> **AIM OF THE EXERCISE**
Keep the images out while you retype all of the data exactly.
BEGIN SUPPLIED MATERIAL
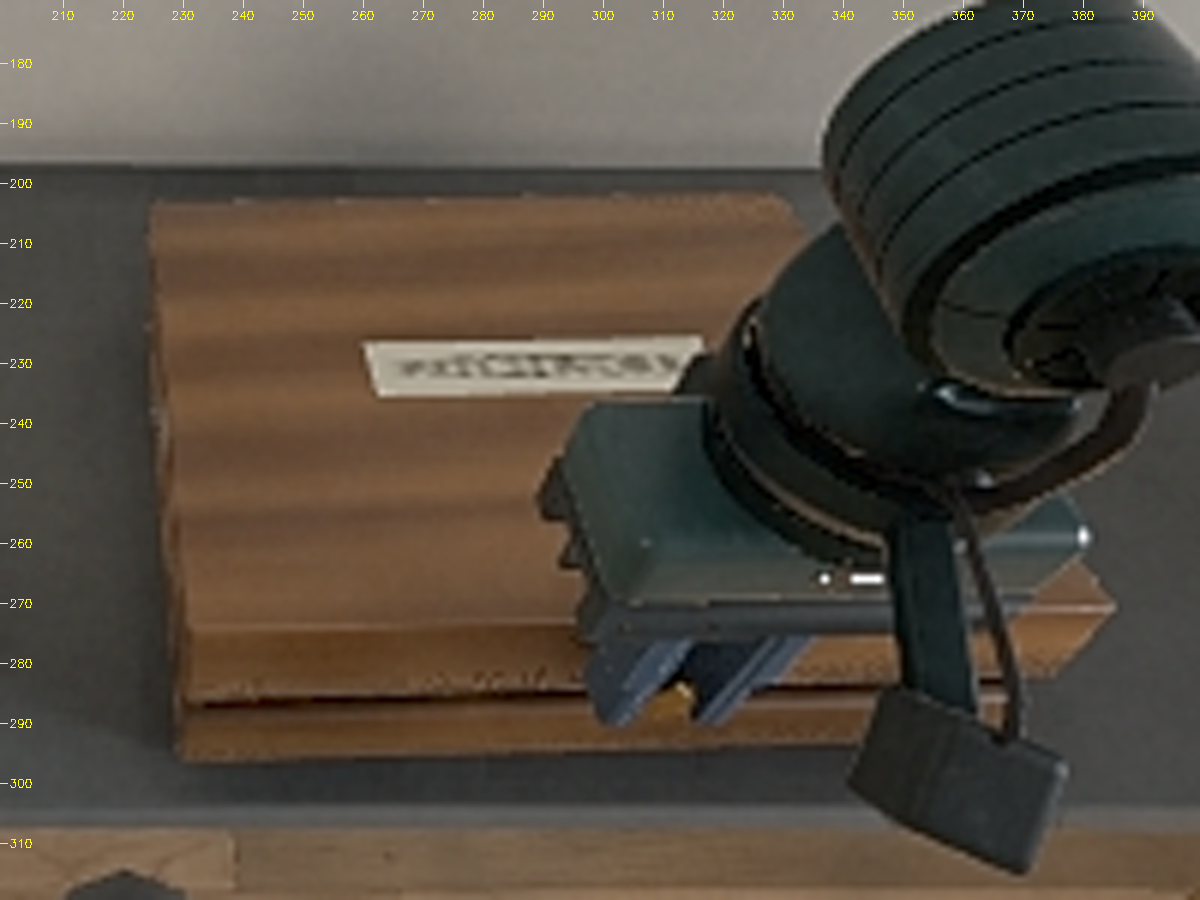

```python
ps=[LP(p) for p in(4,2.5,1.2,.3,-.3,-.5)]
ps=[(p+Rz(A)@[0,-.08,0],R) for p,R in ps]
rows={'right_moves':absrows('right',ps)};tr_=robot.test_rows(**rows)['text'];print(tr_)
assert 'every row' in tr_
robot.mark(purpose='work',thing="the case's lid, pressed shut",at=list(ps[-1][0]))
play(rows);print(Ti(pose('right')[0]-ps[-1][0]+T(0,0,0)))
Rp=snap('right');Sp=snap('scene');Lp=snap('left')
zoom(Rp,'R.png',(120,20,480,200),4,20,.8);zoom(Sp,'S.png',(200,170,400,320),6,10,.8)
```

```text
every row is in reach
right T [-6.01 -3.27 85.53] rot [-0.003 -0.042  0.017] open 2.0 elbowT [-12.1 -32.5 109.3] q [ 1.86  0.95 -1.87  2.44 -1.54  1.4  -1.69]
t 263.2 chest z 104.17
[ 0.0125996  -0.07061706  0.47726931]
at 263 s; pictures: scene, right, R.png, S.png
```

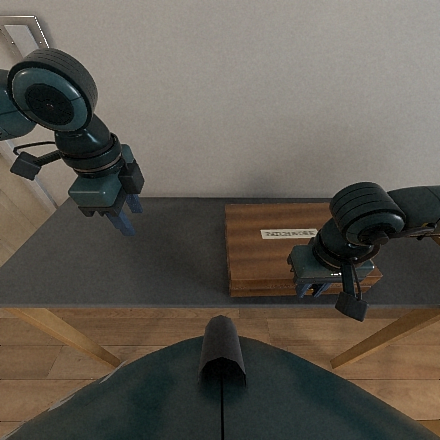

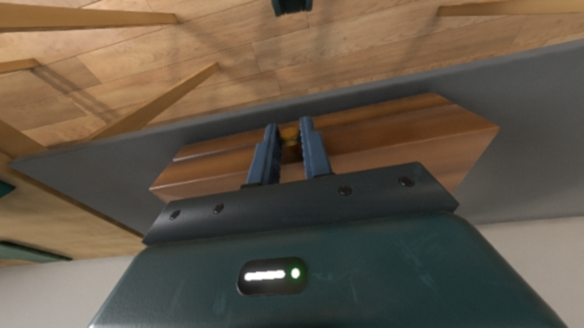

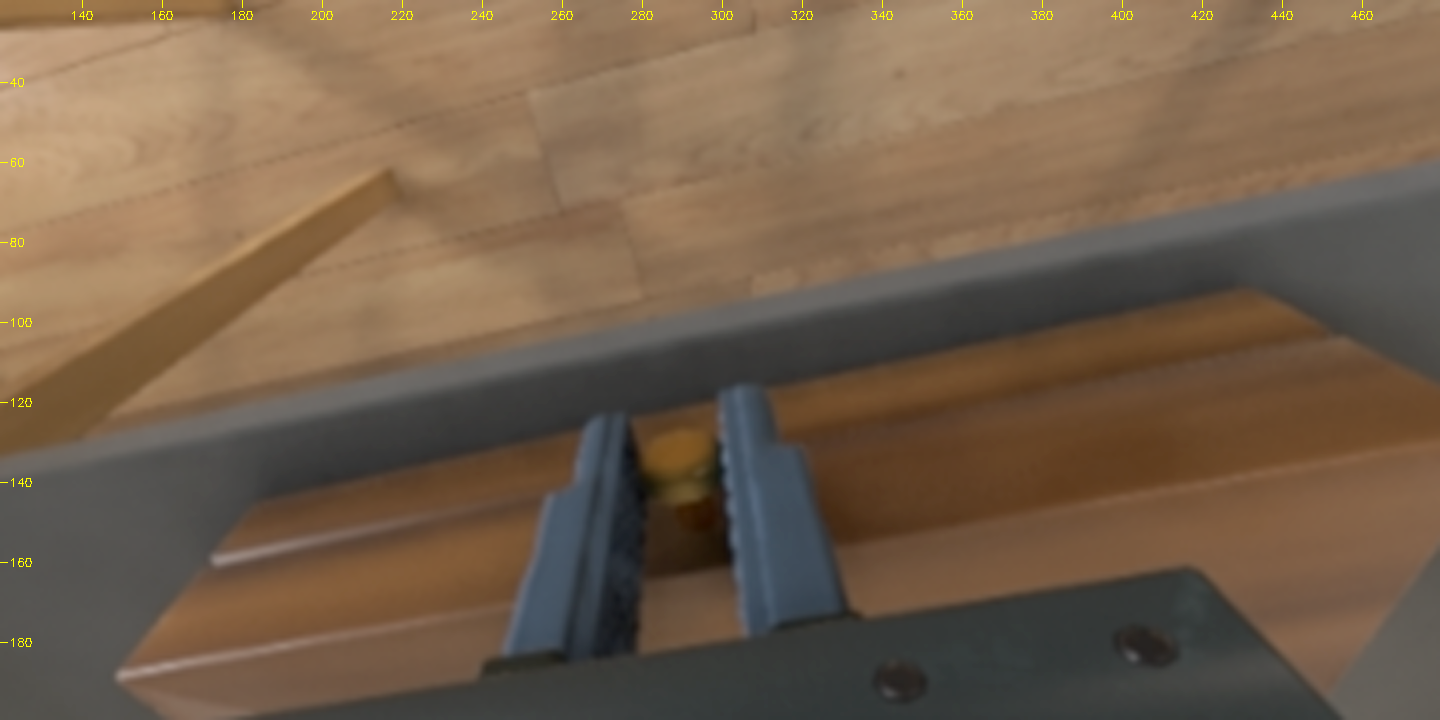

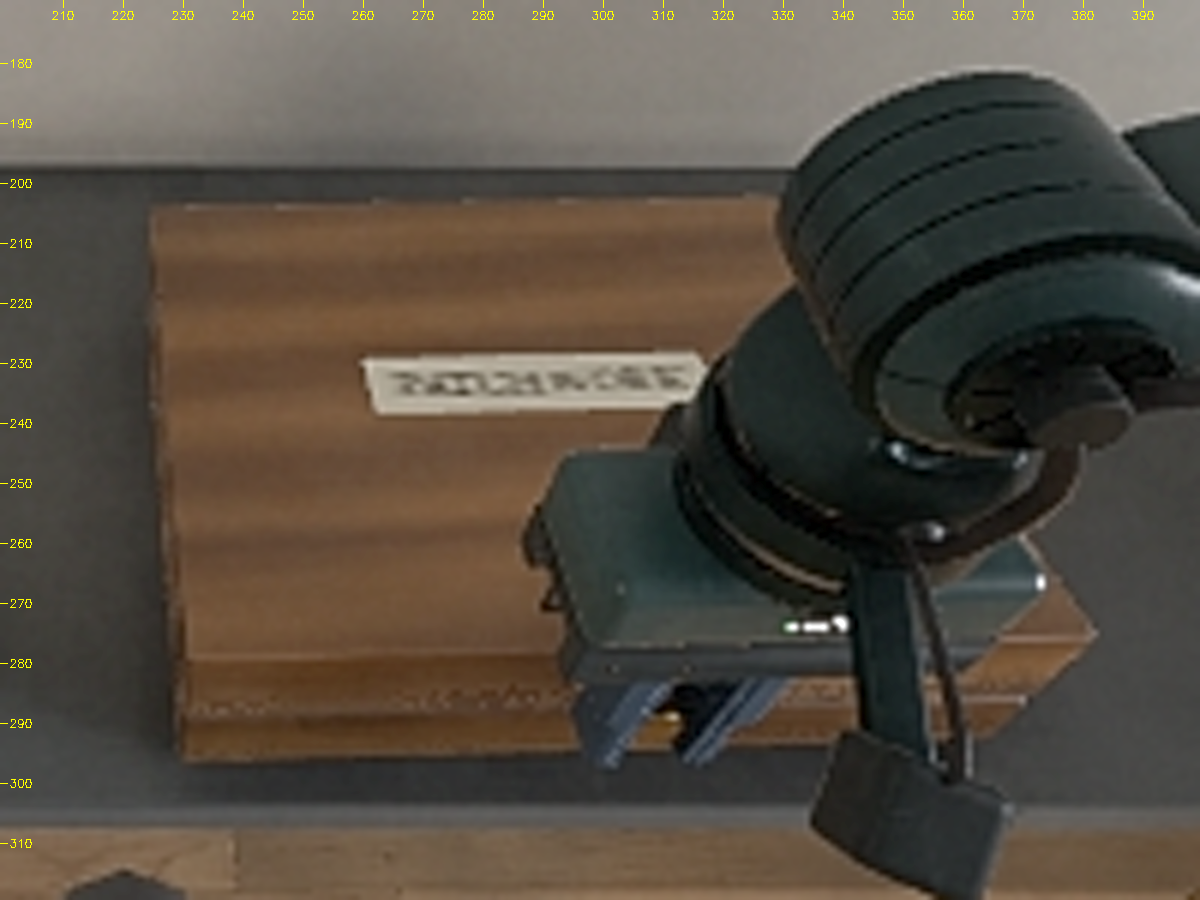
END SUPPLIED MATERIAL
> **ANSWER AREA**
```python
ps=[LP(p) for p in(4,2.5,1.2,.3,-.3,-.5)]
ps=[(p+Rz(A)@[0,-.08,0],R) for p,R in ps]
rows={'right_moves':absrows('right',ps)};tr_=robot.test_rows(**rows)['text'];print(tr_)
assert 'every row' in tr_
robot.mark(purpose='work',thing="the case's lid, pressed shut",at=list(ps[-1][0]))
play(rows);print(Ti(pose('right')[0]-ps[-1][0]+T(0,0,0)))
Rp=snap('right');Sp=snap('scene');Lp=snap('left')
zoom(Rp,'R.png',(120,20,480,200),4,20,.8);zoom(Sp,'S.png',(200,170,400,320),6,10,.8)
```

```text
every row is in reach
right T [-6.01 -3.27 85.53] rot [-0.003 -0.042  0.017] open 2.0 elbowT [-12.1 -32.5 109.3] q [ 1.86  0.95 -1.87  2.44 -1.54  1.4  -1.69]
t 263.2 chest z 104.17
[ 0.0125996  -0.07061706  0.47726931]
at 263 s; pictures: scene, right, R.png, S.png
```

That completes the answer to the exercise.